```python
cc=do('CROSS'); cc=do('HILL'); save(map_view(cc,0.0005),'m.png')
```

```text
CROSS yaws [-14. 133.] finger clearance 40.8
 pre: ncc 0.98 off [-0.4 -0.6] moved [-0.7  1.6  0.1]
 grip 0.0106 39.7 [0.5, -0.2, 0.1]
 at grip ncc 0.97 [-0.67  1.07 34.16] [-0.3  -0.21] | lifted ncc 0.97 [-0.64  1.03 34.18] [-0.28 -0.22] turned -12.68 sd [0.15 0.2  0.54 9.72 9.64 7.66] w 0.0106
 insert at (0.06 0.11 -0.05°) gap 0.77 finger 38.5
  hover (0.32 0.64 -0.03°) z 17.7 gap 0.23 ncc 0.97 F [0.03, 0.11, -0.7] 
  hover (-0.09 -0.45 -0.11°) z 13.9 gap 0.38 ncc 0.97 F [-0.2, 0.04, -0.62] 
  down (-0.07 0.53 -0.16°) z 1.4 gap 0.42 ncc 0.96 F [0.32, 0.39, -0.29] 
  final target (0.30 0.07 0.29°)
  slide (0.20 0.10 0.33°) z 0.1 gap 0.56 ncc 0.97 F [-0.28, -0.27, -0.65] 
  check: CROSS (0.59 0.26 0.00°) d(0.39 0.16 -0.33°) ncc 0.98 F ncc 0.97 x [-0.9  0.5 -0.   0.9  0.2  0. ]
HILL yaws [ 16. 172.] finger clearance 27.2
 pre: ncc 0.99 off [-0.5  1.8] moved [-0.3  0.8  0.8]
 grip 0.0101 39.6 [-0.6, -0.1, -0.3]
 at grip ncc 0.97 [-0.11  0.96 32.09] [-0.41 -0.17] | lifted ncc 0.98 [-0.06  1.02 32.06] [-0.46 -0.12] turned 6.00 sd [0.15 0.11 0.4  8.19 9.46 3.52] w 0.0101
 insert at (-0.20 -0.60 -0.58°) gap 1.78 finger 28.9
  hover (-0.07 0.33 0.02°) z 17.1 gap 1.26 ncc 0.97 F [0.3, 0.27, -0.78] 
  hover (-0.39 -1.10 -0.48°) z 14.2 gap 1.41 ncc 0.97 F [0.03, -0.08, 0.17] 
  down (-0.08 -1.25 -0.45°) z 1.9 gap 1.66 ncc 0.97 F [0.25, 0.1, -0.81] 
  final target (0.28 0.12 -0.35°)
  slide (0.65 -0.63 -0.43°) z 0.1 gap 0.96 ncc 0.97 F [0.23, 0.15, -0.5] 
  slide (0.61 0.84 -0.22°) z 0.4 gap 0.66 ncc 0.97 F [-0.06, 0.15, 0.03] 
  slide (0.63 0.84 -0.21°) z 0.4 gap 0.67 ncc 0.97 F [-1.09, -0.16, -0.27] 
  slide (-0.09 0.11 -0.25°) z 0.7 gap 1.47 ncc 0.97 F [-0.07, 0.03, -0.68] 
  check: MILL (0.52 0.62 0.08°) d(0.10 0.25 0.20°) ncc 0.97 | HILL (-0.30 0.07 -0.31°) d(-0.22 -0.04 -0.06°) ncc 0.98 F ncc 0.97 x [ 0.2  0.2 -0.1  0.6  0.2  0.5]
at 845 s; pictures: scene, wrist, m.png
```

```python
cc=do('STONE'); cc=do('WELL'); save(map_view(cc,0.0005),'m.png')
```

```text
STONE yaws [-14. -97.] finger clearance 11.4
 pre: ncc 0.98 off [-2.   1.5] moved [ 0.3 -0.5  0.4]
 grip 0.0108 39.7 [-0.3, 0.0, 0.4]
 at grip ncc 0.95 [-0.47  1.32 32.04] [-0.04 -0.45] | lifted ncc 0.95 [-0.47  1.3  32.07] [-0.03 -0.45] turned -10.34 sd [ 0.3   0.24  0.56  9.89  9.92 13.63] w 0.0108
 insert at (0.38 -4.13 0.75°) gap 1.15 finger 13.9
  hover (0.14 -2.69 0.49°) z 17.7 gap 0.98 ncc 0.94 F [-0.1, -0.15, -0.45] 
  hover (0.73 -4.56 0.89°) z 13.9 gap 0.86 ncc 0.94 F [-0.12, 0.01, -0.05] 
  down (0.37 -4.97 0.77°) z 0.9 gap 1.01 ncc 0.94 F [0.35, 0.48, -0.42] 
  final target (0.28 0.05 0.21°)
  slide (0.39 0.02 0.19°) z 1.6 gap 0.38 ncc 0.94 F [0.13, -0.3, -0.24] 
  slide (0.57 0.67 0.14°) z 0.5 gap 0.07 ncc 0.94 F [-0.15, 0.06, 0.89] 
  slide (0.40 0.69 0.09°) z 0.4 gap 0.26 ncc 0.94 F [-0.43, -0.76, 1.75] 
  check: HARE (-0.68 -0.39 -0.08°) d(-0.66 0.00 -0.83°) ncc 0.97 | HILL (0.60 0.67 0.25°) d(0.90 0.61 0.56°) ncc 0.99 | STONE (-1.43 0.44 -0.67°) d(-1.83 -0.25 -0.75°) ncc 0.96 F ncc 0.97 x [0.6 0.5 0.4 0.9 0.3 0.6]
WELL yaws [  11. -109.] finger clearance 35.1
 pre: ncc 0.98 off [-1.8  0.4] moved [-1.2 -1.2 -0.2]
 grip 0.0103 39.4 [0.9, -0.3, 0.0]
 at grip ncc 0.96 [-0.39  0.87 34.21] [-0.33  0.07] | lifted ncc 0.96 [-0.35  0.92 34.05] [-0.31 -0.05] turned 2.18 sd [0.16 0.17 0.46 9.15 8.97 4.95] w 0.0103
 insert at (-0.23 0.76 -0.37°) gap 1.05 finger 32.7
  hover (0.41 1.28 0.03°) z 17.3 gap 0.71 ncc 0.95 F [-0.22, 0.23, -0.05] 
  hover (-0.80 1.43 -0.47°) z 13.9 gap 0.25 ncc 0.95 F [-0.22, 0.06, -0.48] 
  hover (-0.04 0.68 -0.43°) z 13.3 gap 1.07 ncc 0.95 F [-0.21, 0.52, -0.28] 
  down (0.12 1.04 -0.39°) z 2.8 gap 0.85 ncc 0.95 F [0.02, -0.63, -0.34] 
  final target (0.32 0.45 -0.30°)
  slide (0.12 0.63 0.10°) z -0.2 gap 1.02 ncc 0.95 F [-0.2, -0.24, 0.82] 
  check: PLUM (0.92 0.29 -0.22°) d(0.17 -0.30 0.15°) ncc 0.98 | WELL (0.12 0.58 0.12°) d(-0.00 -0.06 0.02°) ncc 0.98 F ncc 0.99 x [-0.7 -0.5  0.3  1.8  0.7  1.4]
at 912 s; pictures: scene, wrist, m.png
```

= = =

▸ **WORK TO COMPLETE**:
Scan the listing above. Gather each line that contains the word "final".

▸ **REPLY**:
  final target (0.30 0.07 0.29°)
  final target (0.28 0.12 -0.35°)
  final target (0.28 0.05 0.21°)
  final target (0.32 0.45 -0.30°)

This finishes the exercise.